Unfortunately, the "cooling-off period" more often than not turns into a "warming-up period", and the procedure defeats its avowed purpose by creating or at least magnifying the object of its fear. The parties, frustrated and irritated by long delays, and compelled to stimulate their respective militancy during the protracted debates under "public scrutiny", are often led to uncompromising stands where flexibility could have been possible otherwise, thus multiplying the possibilities of aggressive conflict.

THE NATURE AND FUNCTIONS OF CONFLICT

The fear just described has its main root in a false notion of the meaning, variety and functions of conflict, social and particularly industrial. Conflict is essentially an opposition, manifested in a good number of ways, "diplomatic", "aggressive" and possibly violent. "Conflict and co-operation are not separable things, but phases of one process which always involves something of both". "Social conflict... mean[s] a struggle over values and claims to scarce Status, power and resources in which the aims of the opponents are to neutralize, injure or eliminate their rivals". Furthermore, conflict is everywhere, and seems only partly avoidable: we have it in primary groups (family, groups of friends, neighborhood), within and between cities, associations and countries; once institutionalized, however, conflict becomes an essential element of the social structure.

Industrial conflict, for instance, can be expressed in a number of ways, such as: systematic restriction of output, sabotage, excessive turnover, absenteeism or lateness, boycott, grievances, accident-proneness, waste, pilfering, unduly strict abidance by the letter of the agreement or deliberate dents into its provisions, and more aggressive and concerted forms like the strike.

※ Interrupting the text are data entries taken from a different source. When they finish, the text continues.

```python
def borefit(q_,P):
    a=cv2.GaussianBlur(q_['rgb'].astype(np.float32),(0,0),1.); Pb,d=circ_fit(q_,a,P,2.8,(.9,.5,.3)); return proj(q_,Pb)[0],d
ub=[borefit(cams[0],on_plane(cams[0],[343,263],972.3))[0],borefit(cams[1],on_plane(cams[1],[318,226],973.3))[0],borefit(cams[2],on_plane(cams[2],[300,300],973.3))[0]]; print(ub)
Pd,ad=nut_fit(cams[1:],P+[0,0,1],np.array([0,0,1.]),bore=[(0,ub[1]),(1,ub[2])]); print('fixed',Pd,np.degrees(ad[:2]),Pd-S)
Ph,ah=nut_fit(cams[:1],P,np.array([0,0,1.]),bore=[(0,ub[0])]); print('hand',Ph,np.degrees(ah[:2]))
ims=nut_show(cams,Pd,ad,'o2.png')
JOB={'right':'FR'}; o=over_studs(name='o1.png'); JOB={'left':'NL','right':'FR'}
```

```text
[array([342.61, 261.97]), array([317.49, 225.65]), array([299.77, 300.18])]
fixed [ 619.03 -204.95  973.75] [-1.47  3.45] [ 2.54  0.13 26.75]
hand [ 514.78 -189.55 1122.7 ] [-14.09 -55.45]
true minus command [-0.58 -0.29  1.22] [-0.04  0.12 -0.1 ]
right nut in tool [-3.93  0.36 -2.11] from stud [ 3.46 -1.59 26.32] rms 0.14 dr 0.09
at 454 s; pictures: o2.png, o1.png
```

We exclude the lockout, which has ceased to be a tactically useful and socially acceptable mode of industrial warfare.

Social conflict, despite the harm which may accompany it in some instances, has many positive functions. It is an essential element of sociation, together with co-operation. It is responsible for most of the dynamism of a social structure. It helps a group or a society rid itself of violently disagreeable features which weaken it. It provides a safety-valve for the reduction of conflict of a more violent and persistent nature; by bringing oppositions into the open, it permits their quick solution under the eye of public opinion. It increases the cohesiveness and individuality of the contestant groups. It provokes associations and coalitions which are so many forms of sociation; in a perspective of synthesis, of global social relationship, opposition ( even violent ) between individuals, groups or societies may be signally positive in its consequences.

Now with regard to industrial conflict, the strike, for instance, does perform a useful function. It is, either as a fact or as a possibility, part and parcel of the collective bargaining process. "In the last fifteen minutes of big controversies, it is the right to strike, the possibility of a strike, that is the instrument with which the controversy is settled. It is always present at the conference table. Without it, you do not have collective bargaining". Moreover, the strike helps reduce social tensions by airing grievances, suggesting improvements and establishing a new "order" on more acceptable grounds.

And finally, the strike is a symbol of freedom and independence. The fact that it occurs or can happen is a clear indication of the vitality of a society and of the liberty therein.

CONCLUSION

The above notions may suggest a new outlook on social and industrial conflict which would eliminate fear, restore freedom in practice and provide us with a more rational labour legislation in the specific field of disputes settlement.